Majorities in developing countries want uncensored Web

Faith Merino · March 19, 2014 · Short URL:

But attitudes toward Internet censorship are largely influenced by education and income levels

Much of the world still isn’t online—two-thirds, to be exact (half of the world’s population lives on less than $2.50 a day, so, you know, priorities). But those numbers are changing as connectivity advances into emerging and developing countries.

Global attitudes toward Internet censorship are also changing as more young people in developing countries prioritize an uncensored Internet. A new Pew report published Wednesday reveals that majorities in 22 of the 24 countries it surveyed are opposed to Internet censorship, and that trend is likely to grow as younger Internet users grow and gain more decision-making power.

The survey, which polled some 22,000 people in 24 countries, found distinct trends among those who opposed Internet censorship and those who favored it. For example, countries in which the majority of people were online were more likely to have a majority opposing censorship, such as Venezuela (89%), Lebanon (86%), and Chile (86%). Latin American countries in particular (Venezuela, Mexico, Chile, Bolivia, Brazil, and Argentina) were more likely than others to have large majorities opposing government restrictions on the Internet.

It’s worth noting that in those countries with less Internet penetration, a large portion of respondents were more likely to say they didn’t have an opinion on the issue (which makes sense if you’re more concerned about your kid getting polio than the government monitoring your Tumblr account).

So it makes sense that younger users in developing countries (who are also more likely to use the Internet in the first place) are more likely to prioritize Internet freedom. Age gaps of 20 percentage points or more were found in Russia, Lebanon, Tunisia, Bolivia, and Senegal. In other words, while 80% of Russian respondents aged 18-29 favored Internet freedom, only 44% of those 50 and older did so.

Education and income also play a large role in how respondents viewed Internet censorship. In Tunisia, for example, where only 56% of respondents were opposed to censorship, that number jumps to 73% among college graduates. That’s compared to 54% of those without college degrees.

Similarly, 71% of high-income Kenyans favored Internet freedom, compared to just 44% of low-income Kenyans. Likewise, 78% of high-income Russians oppose censorship, compared to 52% of low-income Russians.

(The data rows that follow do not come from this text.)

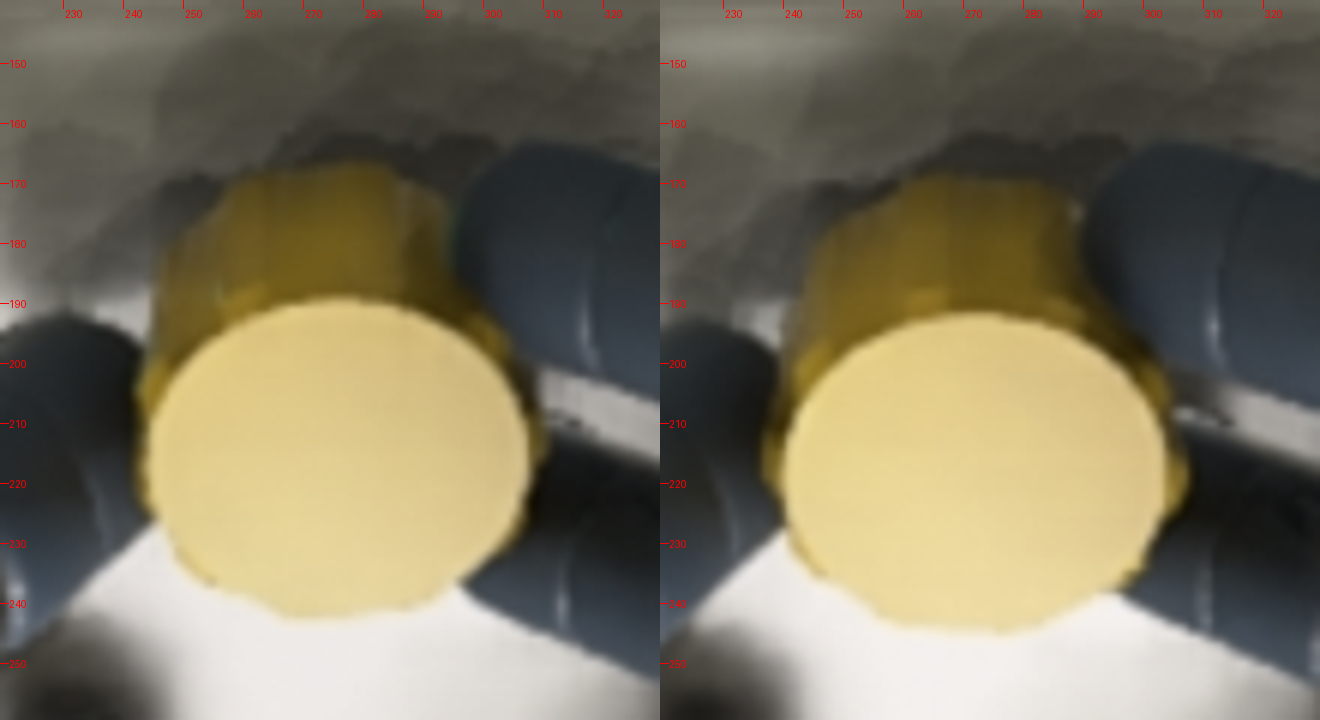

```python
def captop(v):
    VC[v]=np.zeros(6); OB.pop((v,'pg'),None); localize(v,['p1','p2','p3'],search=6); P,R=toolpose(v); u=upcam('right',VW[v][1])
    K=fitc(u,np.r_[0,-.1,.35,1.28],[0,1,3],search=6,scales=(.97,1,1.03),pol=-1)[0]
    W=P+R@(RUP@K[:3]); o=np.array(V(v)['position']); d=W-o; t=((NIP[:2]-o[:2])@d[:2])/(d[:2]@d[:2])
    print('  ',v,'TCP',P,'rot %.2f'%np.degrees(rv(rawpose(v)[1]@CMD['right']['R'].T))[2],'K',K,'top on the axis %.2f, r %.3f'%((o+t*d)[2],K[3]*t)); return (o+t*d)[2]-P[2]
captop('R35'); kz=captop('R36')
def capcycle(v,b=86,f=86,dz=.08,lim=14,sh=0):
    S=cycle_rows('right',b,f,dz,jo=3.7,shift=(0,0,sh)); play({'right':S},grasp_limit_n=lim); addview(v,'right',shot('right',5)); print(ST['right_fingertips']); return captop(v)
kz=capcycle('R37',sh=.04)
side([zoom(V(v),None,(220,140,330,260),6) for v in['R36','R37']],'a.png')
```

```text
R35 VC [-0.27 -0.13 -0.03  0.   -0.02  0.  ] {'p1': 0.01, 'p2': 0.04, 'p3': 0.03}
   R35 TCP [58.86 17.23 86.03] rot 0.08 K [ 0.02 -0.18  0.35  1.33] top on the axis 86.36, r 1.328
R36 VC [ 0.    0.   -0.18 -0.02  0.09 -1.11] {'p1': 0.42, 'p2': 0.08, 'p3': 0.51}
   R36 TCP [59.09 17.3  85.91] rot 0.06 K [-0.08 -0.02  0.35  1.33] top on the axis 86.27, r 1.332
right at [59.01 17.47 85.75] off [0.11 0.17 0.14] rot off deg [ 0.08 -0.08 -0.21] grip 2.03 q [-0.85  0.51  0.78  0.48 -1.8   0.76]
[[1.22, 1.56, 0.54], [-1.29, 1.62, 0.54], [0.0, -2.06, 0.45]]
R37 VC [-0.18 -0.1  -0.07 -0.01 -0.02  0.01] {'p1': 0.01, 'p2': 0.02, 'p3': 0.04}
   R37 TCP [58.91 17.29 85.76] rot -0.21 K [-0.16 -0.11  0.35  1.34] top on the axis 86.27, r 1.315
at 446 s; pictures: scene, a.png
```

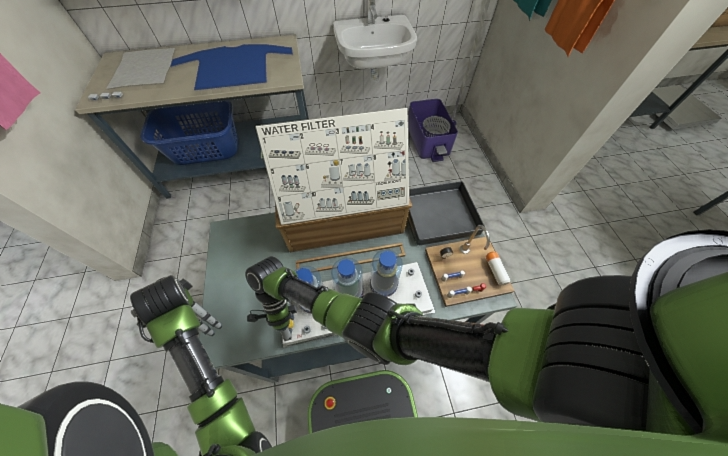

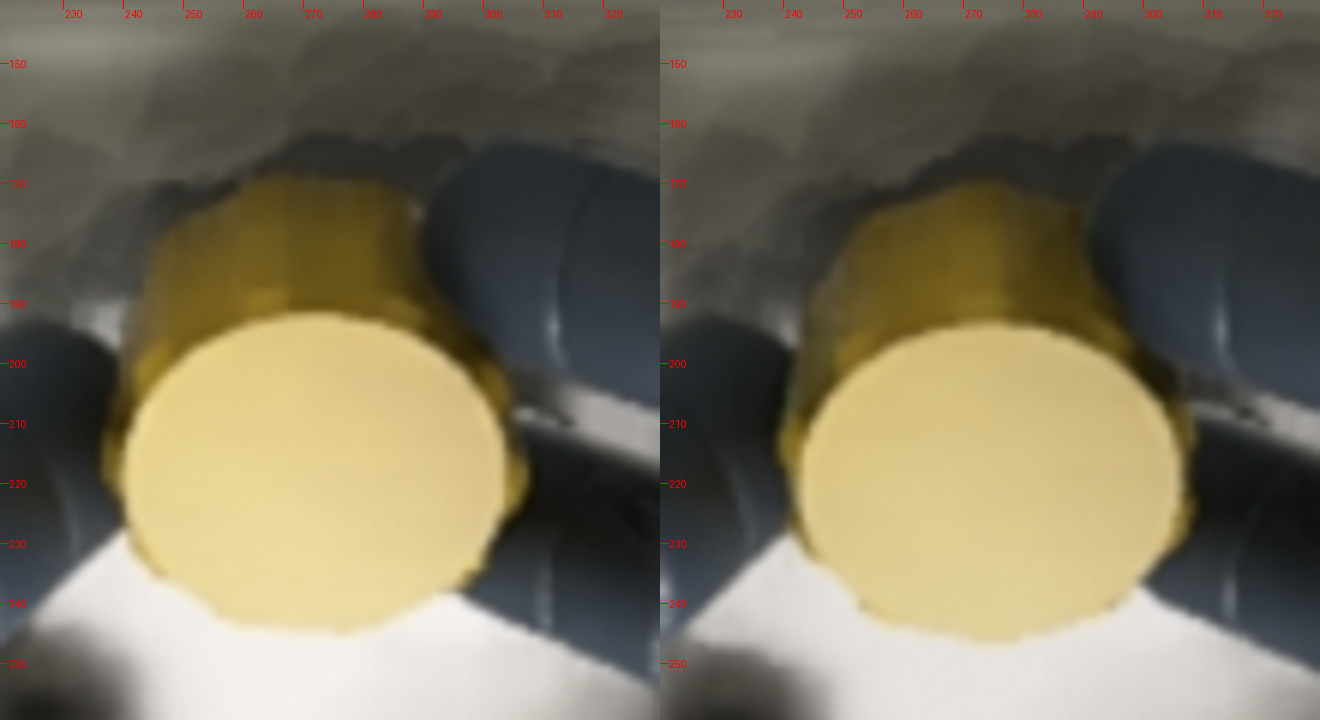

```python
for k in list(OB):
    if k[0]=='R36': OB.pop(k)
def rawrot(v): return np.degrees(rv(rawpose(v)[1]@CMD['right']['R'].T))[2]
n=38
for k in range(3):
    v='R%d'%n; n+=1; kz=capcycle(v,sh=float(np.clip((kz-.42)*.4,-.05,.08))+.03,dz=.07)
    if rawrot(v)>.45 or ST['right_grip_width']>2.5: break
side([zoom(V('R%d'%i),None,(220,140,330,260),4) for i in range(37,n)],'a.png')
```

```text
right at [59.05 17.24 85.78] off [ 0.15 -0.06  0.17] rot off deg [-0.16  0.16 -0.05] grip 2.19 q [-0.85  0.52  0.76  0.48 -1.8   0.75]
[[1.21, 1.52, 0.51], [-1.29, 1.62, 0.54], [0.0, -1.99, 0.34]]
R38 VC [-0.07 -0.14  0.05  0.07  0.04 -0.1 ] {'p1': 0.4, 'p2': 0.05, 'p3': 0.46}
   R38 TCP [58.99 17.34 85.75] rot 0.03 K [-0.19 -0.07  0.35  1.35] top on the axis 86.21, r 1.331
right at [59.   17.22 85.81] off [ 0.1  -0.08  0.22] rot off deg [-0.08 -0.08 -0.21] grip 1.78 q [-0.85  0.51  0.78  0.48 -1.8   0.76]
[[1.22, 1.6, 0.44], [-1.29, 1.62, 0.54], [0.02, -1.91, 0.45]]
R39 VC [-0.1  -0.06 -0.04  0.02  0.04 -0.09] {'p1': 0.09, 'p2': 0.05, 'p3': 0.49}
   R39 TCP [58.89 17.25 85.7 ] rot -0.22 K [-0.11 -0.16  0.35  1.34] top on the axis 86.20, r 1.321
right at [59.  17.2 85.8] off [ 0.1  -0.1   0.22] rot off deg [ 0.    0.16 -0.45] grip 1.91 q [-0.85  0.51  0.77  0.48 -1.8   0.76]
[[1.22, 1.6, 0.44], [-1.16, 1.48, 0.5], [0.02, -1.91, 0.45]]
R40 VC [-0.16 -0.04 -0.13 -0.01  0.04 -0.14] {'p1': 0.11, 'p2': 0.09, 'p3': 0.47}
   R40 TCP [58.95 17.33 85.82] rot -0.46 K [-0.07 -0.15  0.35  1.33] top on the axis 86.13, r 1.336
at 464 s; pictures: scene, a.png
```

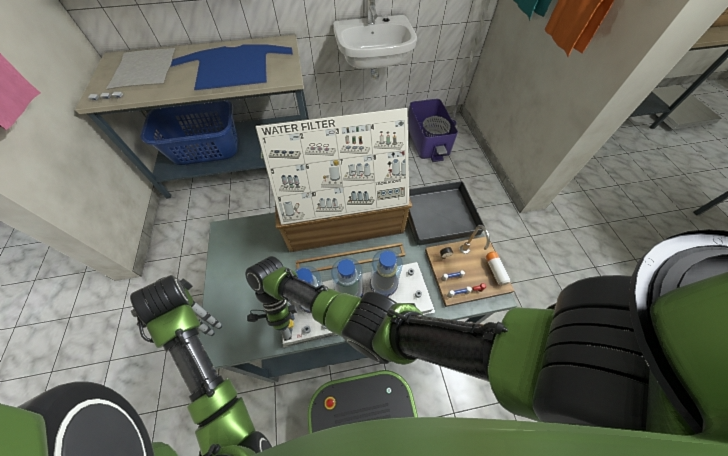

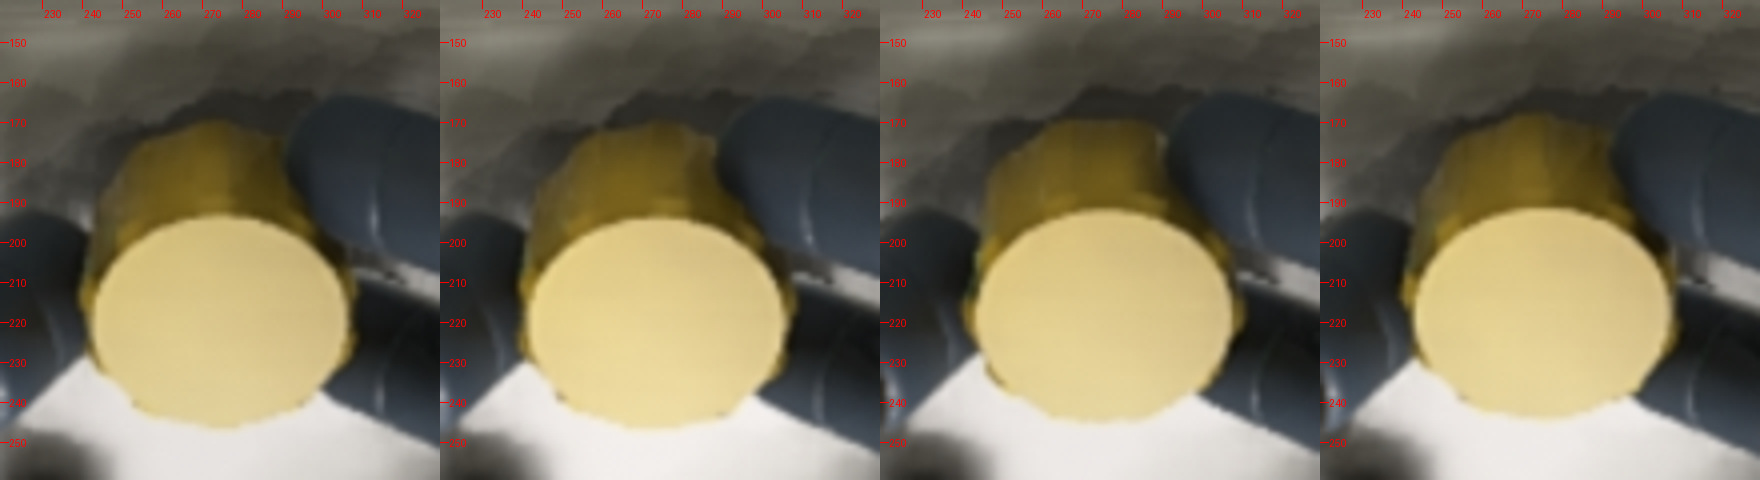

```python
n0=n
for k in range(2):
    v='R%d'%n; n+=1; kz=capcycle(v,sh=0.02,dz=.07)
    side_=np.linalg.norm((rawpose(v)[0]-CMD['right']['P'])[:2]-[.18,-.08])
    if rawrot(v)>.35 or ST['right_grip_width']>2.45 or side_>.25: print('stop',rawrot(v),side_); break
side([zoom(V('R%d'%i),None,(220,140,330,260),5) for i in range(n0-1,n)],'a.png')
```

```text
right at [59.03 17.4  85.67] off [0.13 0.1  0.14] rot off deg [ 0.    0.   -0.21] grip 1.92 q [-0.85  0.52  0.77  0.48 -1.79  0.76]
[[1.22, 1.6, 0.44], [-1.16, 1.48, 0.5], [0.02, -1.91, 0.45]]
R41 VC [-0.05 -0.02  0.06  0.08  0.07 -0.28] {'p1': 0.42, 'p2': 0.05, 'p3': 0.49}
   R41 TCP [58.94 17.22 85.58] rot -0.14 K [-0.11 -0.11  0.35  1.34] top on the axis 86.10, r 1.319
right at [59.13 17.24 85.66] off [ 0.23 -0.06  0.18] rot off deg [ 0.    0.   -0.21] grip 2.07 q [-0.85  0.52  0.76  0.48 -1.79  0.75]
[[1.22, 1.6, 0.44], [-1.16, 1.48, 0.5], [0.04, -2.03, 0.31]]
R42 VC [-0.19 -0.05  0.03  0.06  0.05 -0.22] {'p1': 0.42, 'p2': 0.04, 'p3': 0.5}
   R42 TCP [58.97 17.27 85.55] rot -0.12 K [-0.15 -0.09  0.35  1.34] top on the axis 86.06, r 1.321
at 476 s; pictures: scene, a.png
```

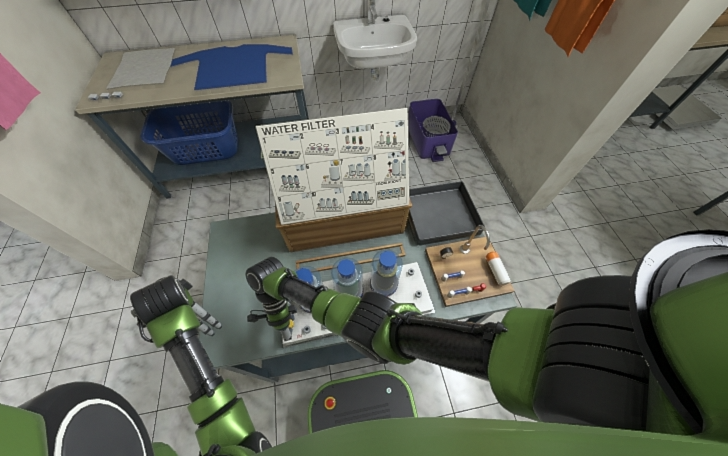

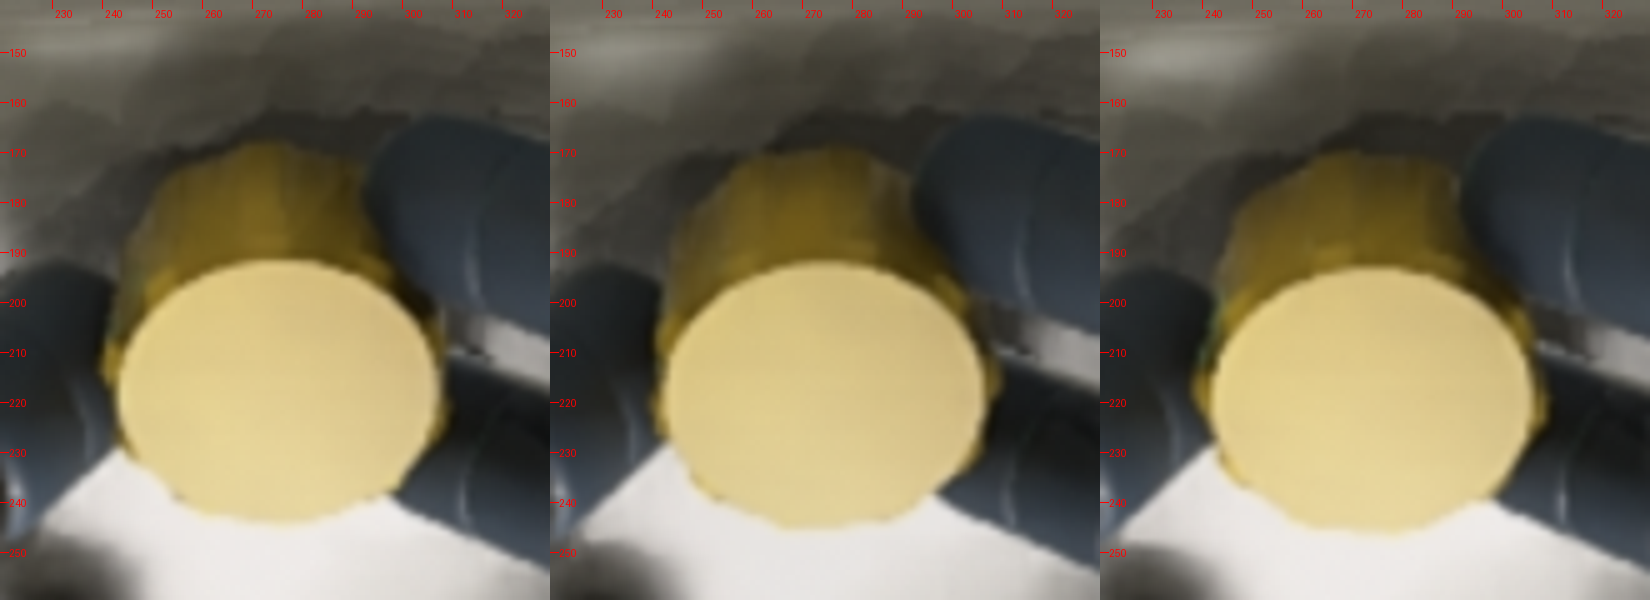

On the one hand, it seems reasonable to expect these numbers to grow as younger Internet users mature and Internet penetration reaches more of the world’s population. On the other hand, the study clearly shows that education and income also play a vital role in protecting a free Internet. Currently, 80% the world’s population lives on less than $10 a day and in countries with widening income differentials. If that trend continues, it’s likely to spell trouble for a free, unrestricted Internet.